Todos os Arquétipos de Deck da Meta
Nove arquétipos multipanteão, dez identidades de panteão e quem vence quem. O mapa de todo o tabuleiro.
"Todo mundo pensa que está jogando o seu panteão. Está jogando um arquétipo, só ainda não percebeu qual.", Malmodeus Abbadrax
Um arquétipo é o plano de um deck, aquilo para o qual as treze cartas trabalham em segredo. Alguns planos vivem dentro de um só panteão; a maioria se estende por vários. Este guia dá nome a eles.
O enquadramento
Todo deck tem 13 cartas.
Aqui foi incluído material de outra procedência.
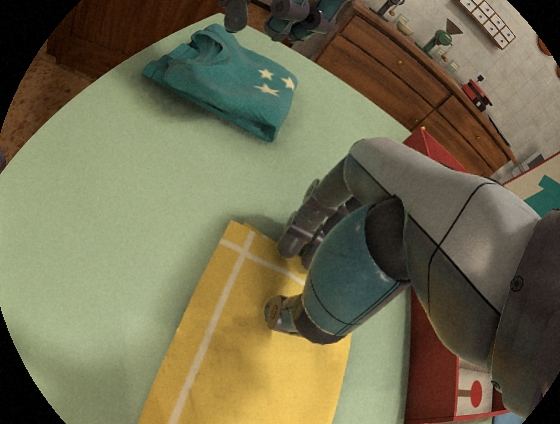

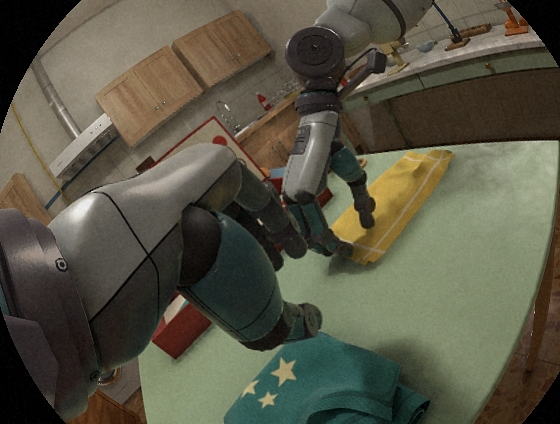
Monte panteão único e você precisa incluir a única lendária desse panteão; monte misto e escolhe livremente entre os dez panteões, sem lenda obrigatória. De qualquer forma, você pode acrescentar até 3 wildcards Míticas por cima, as neutras multimitológicas. É essa a caixa inteira dentro da qual você está montando. Se você é novo no tabuleiro, leia primeiro Como Jogar e depois volte aqui para a camada de estratégia.
As dez identidades de panteão
Cada panteão é afinado para uma sensação central. Escolha o que combina com o jeito que você gosta de vencer.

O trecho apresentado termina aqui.